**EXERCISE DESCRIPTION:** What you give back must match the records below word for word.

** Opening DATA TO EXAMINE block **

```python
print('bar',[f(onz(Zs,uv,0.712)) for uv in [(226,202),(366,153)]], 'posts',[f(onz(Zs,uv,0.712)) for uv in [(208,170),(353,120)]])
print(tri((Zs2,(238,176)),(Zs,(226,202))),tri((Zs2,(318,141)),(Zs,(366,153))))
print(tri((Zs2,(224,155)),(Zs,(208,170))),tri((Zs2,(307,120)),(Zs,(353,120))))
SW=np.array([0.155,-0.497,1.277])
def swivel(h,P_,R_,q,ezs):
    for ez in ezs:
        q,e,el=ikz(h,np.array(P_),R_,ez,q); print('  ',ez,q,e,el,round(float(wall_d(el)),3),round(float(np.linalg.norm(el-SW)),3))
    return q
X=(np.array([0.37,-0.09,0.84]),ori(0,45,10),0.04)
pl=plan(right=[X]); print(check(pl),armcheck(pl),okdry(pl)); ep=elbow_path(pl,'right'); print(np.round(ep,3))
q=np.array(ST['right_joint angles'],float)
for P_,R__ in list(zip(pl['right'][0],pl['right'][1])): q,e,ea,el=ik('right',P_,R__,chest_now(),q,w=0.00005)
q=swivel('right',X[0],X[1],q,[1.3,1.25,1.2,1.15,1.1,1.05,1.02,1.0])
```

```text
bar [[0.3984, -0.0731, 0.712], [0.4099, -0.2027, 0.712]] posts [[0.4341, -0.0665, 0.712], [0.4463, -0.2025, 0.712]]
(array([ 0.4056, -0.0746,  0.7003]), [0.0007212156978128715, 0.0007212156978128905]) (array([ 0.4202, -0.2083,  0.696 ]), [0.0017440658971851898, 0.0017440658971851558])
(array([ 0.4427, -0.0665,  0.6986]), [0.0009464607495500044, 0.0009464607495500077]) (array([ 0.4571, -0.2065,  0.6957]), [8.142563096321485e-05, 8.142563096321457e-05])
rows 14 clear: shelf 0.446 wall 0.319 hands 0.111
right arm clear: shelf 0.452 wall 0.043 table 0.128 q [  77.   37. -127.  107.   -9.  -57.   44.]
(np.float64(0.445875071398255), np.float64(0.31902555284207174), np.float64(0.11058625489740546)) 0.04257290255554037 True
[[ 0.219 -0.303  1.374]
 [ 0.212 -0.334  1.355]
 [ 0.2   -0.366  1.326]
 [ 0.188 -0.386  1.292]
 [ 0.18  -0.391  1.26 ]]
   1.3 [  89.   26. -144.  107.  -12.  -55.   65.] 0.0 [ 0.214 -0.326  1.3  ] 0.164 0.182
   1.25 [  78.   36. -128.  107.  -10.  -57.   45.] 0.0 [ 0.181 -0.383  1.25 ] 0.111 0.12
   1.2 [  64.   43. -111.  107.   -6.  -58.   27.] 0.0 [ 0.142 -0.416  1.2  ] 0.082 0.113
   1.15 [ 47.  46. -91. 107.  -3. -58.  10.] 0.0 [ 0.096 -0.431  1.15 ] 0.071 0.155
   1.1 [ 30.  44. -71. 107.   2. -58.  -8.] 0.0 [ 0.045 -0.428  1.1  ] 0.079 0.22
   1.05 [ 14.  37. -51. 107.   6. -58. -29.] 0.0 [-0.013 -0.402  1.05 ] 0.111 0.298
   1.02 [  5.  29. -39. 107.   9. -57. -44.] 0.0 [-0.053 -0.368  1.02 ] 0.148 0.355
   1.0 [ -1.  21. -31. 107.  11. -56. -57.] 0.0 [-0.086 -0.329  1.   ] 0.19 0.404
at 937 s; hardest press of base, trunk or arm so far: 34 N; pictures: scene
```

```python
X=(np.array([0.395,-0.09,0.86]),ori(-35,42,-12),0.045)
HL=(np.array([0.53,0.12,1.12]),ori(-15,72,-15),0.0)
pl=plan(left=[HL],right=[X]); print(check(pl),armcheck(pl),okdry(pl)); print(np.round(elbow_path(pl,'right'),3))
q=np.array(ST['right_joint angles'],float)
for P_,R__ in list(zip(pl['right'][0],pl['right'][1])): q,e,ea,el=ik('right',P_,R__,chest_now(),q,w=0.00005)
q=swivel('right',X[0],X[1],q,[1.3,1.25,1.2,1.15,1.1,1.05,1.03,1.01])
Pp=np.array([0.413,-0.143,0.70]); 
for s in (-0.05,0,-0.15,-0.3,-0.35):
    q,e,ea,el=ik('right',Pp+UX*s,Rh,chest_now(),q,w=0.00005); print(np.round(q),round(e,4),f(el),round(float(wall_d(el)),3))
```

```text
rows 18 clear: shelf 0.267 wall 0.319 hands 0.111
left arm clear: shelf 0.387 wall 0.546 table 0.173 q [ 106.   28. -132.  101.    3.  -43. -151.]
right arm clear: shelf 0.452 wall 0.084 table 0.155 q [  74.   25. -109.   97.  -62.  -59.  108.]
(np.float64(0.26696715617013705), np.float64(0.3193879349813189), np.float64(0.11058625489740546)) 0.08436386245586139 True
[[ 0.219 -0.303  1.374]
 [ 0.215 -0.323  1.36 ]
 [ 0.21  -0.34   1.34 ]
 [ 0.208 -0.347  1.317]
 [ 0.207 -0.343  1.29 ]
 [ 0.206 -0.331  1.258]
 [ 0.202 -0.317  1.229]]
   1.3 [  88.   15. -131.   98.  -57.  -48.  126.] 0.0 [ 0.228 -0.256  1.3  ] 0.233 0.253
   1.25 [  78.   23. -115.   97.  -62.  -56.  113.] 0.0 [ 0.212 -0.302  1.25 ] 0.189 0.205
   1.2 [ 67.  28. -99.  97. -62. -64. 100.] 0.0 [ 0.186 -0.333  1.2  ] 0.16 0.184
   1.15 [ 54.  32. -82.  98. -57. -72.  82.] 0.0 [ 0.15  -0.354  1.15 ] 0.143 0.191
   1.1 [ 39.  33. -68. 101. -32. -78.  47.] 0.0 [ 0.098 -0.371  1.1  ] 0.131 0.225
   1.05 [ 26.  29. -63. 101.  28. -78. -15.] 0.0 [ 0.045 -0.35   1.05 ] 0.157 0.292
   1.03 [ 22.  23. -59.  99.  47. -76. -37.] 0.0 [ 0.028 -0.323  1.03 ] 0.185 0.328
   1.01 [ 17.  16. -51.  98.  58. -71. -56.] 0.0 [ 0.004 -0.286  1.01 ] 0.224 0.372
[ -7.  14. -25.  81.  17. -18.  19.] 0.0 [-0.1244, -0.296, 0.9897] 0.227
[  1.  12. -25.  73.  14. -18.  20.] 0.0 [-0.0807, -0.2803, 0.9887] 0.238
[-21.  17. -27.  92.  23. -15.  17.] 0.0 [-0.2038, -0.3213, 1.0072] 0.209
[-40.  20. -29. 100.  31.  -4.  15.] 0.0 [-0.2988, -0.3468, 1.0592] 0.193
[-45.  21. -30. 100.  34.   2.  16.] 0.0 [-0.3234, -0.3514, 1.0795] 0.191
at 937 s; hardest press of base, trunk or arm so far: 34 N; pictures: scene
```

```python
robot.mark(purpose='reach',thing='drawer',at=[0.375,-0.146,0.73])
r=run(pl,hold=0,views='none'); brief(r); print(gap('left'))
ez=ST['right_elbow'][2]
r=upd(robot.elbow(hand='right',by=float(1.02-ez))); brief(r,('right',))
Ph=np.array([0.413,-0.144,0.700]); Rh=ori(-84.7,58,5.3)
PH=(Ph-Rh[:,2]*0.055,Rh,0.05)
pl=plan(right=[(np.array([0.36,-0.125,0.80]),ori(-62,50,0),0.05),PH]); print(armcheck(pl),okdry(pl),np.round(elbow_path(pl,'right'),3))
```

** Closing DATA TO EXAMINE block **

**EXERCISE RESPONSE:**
```python
print('bar',[f(onz(Zs,uv,0.712)) for uv in [(226,202),(366,153)]], 'posts',[f(onz(Zs,uv,0.712)) for uv in [(208,170),(353,120)]])
print(tri((Zs2,(238,176)),(Zs,(226,202))),tri((Zs2,(318,141)),(Zs,(366,153))))
print(tri((Zs2,(224,155)),(Zs,(208,170))),tri((Zs2,(307,120)),(Zs,(353,120))))
SW=np.array([0.155,-0.497,1.277])
def swivel(h,P_,R_,q,ezs):
    for ez in ezs:
        q,e,el=ikz(h,np.array(P_),R_,ez,q); print('  ',ez,q,e,el,round(float(wall_d(el)),3),round(float(np.linalg.norm(el-SW)),3))
    return q
X=(np.array([0.37,-0.09,0.84]),ori(0,45,10),0.04)
pl=plan(right=[X]); print(check(pl),armcheck(pl),okdry(pl)); ep=elbow_path(pl,'right'); print(np.round(ep,3))
q=np.array(ST['right_joint angles'],float)
for P_,R__ in list(zip(pl['right'][0],pl['right'][1])): q,e,ea,el=ik('right',P_,R__,chest_now(),q,w=0.00005)
q=swivel('right',X[0],X[1],q,[1.3,1.25,1.2,1.15,1.1,1.05,1.02,1.0])
```

```text
bar [[0.3984, -0.0731, 0.712], [0.4099, -0.2027, 0.712]] posts [[0.4341, -0.0665, 0.712], [0.4463, -0.2025, 0.712]]
(array([ 0.4056, -0.0746,  0.7003]), [0.0007212156978128715, 0.0007212156978128905]) (array([ 0.4202, -0.2083,  0.696 ]), [0.0017440658971851898, 0.0017440658971851558])
(array([ 0.4427, -0.0665,  0.6986]), [0.0009464607495500044, 0.0009464607495500077]) (array([ 0.4571, -0.2065,  0.6957]), [8.142563096321485e-05, 8.142563096321457e-05])
rows 14 clear: shelf 0.446 wall 0.319 hands 0.111
right arm clear: shelf 0.452 wall 0.043 table 0.128 q [  77.   37. -127.  107.   -9.  -57.   44.]
(np.float64(0.445875071398255), np.float64(0.31902555284207174), np.float64(0.11058625489740546)) 0.04257290255554037 True
[[ 0.219 -0.303  1.374]
 [ 0.212 -0.334  1.355]
 [ 0.2   -0.366  1.326]
 [ 0.188 -0.386  1.292]
 [ 0.18  -0.391  1.26 ]]
   1.3 [  89.   26. -144.  107.  -12.  -55.   65.] 0.0 [ 0.214 -0.326  1.3  ] 0.164 0.182
   1.25 [  78.   36. -128.  107.  -10.  -57.   45.] 0.0 [ 0.181 -0.383  1.25 ] 0.111 0.12
   1.2 [  64.   43. -111.  107.   -6.  -58.   27.] 0.0 [ 0.142 -0.416  1.2  ] 0.082 0.113
   1.15 [ 47.  46. -91. 107.  -3. -58.  10.] 0.0 [ 0.096 -0.431  1.15 ] 0.071 0.155
   1.1 [ 30.  44. -71. 107.   2. -58.  -8.] 0.0 [ 0.045 -0.428  1.1  ] 0.079 0.22
   1.05 [ 14.  37. -51. 107.   6. -58. -29.] 0.0 [-0.013 -0.402  1.05 ] 0.111 0.298
   1.02 [  5.  29. -39. 107.   9. -57. -44.] 0.0 [-0.053 -0.368  1.02 ] 0.148 0.355
   1.0 [ -1.  21. -31. 107.  11. -56. -57.] 0.0 [-0.086 -0.329  1.   ] 0.19 0.404
at 937 s; hardest press of base, trunk or arm so far: 34 N; pictures: scene
```

```python
X=(np.array([0.395,-0.09,0.86]),ori(-35,42,-12),0.045)
HL=(np.array([0.53,0.12,1.12]),ori(-15,72,-15),0.0)
pl=plan(left=[HL],right=[X]); print(check(pl),armcheck(pl),okdry(pl)); print(np.round(elbow_path(pl,'right'),3))
q=np.array(ST['right_joint angles'],float)
for P_,R__ in list(zip(pl['right'][0],pl['right'][1])): q,e,ea,el=ik('right',P_,R__,chest_now(),q,w=0.00005)
q=swivel('right',X[0],X[1],q,[1.3,1.25,1.2,1.15,1.1,1.05,1.03,1.01])
Pp=np.array([0.413,-0.143,0.70]); 
for s in (-0.05,0,-0.15,-0.3,-0.35):
    q,e,ea,el=ik('right',Pp+UX*s,Rh,chest_now(),q,w=0.00005); print(np.round(q),round(e,4),f(el),round(float(wall_d(el)),3))
```

```text
rows 18 clear: shelf 0.267 wall 0.319 hands 0.111
left arm clear: shelf 0.387 wall 0.546 table 0.173 q [ 106.   28. -132.  101.    3.  -43. -151.]
right arm clear: shelf 0.452 wall 0.084 table 0.155 q [  74.   25. -109.   97.  -62.  -59.  108.]
(np.float64(0.26696715617013705), np.float64(0.3193879349813189), np.float64(0.11058625489740546)) 0.08436386245586139 True
[[ 0.219 -0.303  1.374]
 [ 0.215 -0.323  1.36 ]
 [ 0.21  -0.34   1.34 ]
 [ 0.208 -0.347  1.317]
 [ 0.207 -0.343  1.29 ]
 [ 0.206 -0.331  1.258]
 [ 0.202 -0.317  1.229]]
   1.3 [  88.   15. -131.   98.  -57.  -48.  126.] 0.0 [ 0.228 -0.256  1.3  ] 0.233 0.253
   1.25 [  78.   23. -115.   97.  -62.  -56.  113.] 0.0 [ 0.212 -0.302  1.25 ] 0.189 0.205
   1.2 [ 67.  28. -99.  97. -62. -64. 100.] 0.0 [ 0.186 -0.333  1.2  ] 0.16 0.184
   1.15 [ 54.  32. -82.  98. -57. -72.  82.] 0.0 [ 0.15  -0.354  1.15 ] 0.143 0.191
   1.1 [ 39.  33. -68. 101. -32. -78.  47.] 0.0 [ 0.098 -0.371  1.1  ] 0.131 0.225
   1.05 [ 26.  29. -63. 101.  28. -78. -15.] 0.0 [ 0.045 -0.35   1.05 ] 0.157 0.292
   1.03 [ 22.  23. -59.  99.  47. -76. -37.] 0.0 [ 0.028 -0.323  1.03 ] 0.185 0.328
   1.01 [ 17.  16. -51.  98.  58. -71. -56.] 0.0 [ 0.004 -0.286  1.01 ] 0.224 0.372
[ -7.  14. -25.  81.  17. -18.  19.] 0.0 [-0.1244, -0.296, 0.9897] 0.227
[  1.  12. -25.  73.  14. -18.  20.] 0.0 [-0.0807, -0.2803, 0.9887] 0.238
[-21.  17. -27.  92.  23. -15.  17.] 0.0 [-0.2038, -0.3213, 1.0072] 0.209
[-40.  20. -29. 100.  31.  -4.  15.] 0.0 [-0.2988, -0.3468, 1.0592] 0.193
[-45.  21. -30. 100.  34.   2.  16.] 0.0 [-0.3234, -0.3514, 1.0795] 0.191
at 937 s; hardest press of base, trunk or arm so far: 34 N; pictures: scene
```

```python
robot.mark(purpose='reach',thing='drawer',at=[0.375,-0.146,0.73])
r=run(pl,hold=0,views='none'); brief(r); print(gap('left'))
ez=ST['right_elbow'][2]
r=upd(robot.elbow(hand='right',by=float(1.02-ez))); brief(r,('right',))
Ph=np.array([0.413,-0.144,0.700]); Rh=ori(-84.7,58,5.3)
PH=(Ph-Rh[:,2]*0.055,Rh,0.05)
pl=plan(right=[(np.array([0.36,-0.125,0.80]),ori(-62,50,0),0.05),PH]); print(armcheck(pl),okdry(pl),np.round(elbow_path(pl,'right'),3))
```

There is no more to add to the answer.